We see the body. But, as ever, we can’t make out who it is. The White Lotus has always operated on the most simplistic dramatic principles, and that’s no different in Season 3, it seems. We don’t know who’s dead, but we’d like to.
But there are introductions to be made in the meantime, and this constitutes the bulk of the premiere – again, true to form. And it’s always the best bit, this. The moneyed patrons all arrive one by one with little capsule displays of their own neuroses, and it’s tremendous fun trying to figure out which of these people will become the most despicable – the most likely to have killed someone or been killed themselves – before the season’s end. Usually, they’re all pretty equally in the running.

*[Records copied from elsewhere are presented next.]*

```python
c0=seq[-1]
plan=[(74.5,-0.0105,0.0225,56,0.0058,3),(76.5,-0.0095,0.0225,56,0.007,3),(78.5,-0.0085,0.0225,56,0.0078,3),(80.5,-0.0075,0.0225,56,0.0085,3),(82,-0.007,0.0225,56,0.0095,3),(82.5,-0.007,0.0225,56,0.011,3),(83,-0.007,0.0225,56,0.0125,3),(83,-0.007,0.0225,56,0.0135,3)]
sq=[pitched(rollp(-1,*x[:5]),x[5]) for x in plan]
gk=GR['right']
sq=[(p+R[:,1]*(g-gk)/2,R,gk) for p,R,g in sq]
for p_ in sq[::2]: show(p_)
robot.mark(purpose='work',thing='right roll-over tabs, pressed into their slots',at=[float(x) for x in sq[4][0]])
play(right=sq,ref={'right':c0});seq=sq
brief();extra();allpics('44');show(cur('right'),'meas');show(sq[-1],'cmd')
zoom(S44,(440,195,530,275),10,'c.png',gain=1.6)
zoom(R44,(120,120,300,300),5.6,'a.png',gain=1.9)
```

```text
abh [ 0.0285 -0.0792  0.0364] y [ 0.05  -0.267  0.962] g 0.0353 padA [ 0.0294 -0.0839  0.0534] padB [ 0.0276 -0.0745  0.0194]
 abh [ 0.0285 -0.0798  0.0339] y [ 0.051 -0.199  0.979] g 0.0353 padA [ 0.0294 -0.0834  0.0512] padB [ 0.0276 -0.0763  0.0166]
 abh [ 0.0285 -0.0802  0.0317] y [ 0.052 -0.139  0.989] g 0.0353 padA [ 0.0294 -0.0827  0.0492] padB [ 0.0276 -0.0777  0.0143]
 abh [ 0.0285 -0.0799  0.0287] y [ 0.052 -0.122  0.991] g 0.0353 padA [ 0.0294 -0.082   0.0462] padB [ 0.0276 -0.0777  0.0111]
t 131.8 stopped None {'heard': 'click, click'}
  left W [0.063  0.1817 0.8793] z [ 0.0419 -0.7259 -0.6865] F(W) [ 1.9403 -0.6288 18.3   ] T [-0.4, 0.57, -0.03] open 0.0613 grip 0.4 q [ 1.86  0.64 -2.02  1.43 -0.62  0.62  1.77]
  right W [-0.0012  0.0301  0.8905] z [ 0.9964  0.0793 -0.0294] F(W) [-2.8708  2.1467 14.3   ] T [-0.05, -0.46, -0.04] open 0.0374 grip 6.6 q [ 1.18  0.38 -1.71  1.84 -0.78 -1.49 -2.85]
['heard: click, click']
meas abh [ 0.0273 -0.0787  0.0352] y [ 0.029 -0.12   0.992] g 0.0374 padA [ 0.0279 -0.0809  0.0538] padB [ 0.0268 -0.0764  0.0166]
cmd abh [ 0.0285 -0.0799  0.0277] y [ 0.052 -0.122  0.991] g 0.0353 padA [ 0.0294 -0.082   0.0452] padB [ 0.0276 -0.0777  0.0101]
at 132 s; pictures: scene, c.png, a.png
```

The Ratliffs, for instance, are classic The White Lotus guests who seem to have arrived without knowledge of the place beyond it being expensive and therefore desirable and are determined to prove they’re entirely above the rules and regulations. Patriarch Timothy is some kind of inscrutable finance bro who is almost certainly a criminal and his wife Victoria will absolutely not be giving up her pills for the duration of their stay, which I suppose is understandable. But it’s arguably their kids who’re most interesting – religious studies major Piper, little brother Lochlan, and older brother Saxon, a handsome but clearly psychotic uber-bro played by – who else? – Patrick Schwarzenegger with so much relish that it’s clear right from Episode 1 that The White Lotus Season 3 is going to rely heavily on him.
Still from The White Lotus Season 3 | Image via HBO
Walton Goggins is also here as a kind of frazzled hippy named Rick who is obviously very wealthy but is equally obviously struggling with… something, though it’s not entirely clear what. Either way he can’t be bothered with his much younger and annoyingly enthusiastic English girlfriend Chelsea, nor with any of the resort’s trademark wellness treatments. I love Goggins, of course, and I can’t help but feel like Mike White is smart enough that this seemingly restrained version of him can’t possibly last. We have an outburst or several in our future, I feel sure of it.

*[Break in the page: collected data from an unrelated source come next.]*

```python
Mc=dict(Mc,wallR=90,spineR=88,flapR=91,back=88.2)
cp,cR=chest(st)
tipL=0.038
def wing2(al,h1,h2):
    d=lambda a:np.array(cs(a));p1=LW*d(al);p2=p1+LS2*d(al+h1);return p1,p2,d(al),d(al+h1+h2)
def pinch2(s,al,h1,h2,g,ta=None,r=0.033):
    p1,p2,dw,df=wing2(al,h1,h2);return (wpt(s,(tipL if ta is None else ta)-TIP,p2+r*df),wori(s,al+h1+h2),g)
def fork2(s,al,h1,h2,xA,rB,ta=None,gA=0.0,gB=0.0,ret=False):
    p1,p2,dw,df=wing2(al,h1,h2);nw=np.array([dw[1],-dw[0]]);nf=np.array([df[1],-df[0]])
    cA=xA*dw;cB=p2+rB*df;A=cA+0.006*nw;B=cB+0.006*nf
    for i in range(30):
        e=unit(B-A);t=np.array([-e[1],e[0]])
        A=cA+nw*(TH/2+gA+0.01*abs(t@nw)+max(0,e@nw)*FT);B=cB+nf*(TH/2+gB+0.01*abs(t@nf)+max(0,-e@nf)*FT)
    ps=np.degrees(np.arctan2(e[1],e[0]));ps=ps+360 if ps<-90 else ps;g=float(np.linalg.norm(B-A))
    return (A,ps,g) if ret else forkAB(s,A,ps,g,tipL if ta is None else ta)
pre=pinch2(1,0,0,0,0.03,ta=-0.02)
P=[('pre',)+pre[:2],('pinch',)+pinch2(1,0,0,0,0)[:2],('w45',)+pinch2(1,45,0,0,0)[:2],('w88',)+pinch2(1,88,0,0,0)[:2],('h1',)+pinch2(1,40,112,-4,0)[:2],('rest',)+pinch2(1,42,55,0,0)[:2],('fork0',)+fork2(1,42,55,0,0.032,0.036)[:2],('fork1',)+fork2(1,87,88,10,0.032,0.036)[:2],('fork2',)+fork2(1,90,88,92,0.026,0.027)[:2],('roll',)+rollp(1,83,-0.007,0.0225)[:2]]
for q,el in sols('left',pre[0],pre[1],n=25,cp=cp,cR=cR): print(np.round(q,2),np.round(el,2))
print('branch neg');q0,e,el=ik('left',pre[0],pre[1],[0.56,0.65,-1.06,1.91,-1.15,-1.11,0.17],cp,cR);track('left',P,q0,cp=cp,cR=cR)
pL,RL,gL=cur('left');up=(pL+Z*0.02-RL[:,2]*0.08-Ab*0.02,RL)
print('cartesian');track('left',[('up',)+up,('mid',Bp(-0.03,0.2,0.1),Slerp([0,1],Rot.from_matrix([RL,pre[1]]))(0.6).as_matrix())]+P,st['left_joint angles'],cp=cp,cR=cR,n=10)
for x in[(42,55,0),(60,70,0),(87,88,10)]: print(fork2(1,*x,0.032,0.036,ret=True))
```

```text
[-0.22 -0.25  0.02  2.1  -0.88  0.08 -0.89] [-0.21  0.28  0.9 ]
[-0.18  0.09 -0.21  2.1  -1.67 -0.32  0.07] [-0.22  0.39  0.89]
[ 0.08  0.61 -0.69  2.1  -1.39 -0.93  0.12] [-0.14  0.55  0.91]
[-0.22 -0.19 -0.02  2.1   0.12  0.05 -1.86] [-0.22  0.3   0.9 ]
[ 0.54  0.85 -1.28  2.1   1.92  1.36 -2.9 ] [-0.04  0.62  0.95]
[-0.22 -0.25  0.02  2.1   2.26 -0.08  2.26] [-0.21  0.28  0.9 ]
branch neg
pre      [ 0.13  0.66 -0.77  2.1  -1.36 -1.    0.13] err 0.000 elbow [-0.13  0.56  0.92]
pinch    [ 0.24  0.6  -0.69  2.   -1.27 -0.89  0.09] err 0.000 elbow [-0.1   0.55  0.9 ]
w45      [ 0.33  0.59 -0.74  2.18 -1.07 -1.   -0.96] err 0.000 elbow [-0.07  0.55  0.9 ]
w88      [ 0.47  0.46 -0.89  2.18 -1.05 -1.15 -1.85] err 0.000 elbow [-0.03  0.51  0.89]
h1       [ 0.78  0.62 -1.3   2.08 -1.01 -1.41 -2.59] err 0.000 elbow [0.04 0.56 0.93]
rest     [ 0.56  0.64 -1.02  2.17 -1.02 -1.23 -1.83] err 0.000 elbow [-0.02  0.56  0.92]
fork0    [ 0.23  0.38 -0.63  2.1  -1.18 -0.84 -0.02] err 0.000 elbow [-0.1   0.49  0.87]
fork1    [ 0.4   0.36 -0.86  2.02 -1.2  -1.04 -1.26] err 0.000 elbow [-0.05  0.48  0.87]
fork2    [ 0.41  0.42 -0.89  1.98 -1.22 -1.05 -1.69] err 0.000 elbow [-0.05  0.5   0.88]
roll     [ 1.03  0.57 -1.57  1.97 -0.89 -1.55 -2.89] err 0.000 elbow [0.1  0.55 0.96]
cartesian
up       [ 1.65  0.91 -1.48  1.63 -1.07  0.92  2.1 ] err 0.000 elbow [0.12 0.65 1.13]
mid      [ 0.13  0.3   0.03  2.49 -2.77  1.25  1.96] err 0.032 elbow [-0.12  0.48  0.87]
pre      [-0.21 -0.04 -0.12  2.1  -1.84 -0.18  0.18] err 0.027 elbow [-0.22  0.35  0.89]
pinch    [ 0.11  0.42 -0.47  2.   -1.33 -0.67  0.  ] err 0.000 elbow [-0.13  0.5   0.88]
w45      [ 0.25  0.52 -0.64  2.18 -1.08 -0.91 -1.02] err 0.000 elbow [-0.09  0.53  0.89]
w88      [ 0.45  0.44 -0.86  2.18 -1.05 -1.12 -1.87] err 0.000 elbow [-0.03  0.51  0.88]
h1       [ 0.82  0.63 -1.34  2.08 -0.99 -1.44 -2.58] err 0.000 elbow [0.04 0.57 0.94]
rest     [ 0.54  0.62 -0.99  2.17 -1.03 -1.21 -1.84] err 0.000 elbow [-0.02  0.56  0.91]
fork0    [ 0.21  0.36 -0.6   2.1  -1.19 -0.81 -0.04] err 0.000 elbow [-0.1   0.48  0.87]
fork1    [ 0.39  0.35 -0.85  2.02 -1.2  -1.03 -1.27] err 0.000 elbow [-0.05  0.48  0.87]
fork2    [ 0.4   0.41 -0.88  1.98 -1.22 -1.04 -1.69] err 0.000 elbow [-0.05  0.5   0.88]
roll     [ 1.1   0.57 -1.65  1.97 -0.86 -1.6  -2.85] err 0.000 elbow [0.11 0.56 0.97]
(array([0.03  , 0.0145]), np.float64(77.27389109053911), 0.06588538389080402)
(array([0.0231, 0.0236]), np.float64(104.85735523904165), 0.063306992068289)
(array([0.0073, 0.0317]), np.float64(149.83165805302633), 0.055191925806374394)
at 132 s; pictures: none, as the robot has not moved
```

And then there’s Jaclyn, Kate, and Laurie, three childhood friends who clearly hate each other but have become experts at pretending they don’t. Of the three, Jaclyn stands out as particularly problematic since she’s a modestly well-known TV actor who has paid for the other two to be there, and amid all the insincerity it’s very clear she didn’t intend this purely as an altruistic gesture.
Perhaps unsurprisingly, Jaclyn immediately captures Saxon’s eye, which is fair enough since she’s played by Michelle Monaghan, who is following up her turn in Bad Monkey for another run at “implausibly hot slightly older woman drives young men wild with her very presence.” If you’ve got it, flaunt it – that’s what Kate and Laurie would probably say, anyway.
Towards the end of the episode, Chelsea is left to wander, and runs into a young expat named Chloe who is dating a bald white guy – there are a lot of them in Thailand, apparently, so many that the locals have nicknamed them “LBHs”, for “Losers Back Home” – who just so happens to be Gregory Hunt, looking a little worse for wear. What’s he up to? We’ll have to wait and see.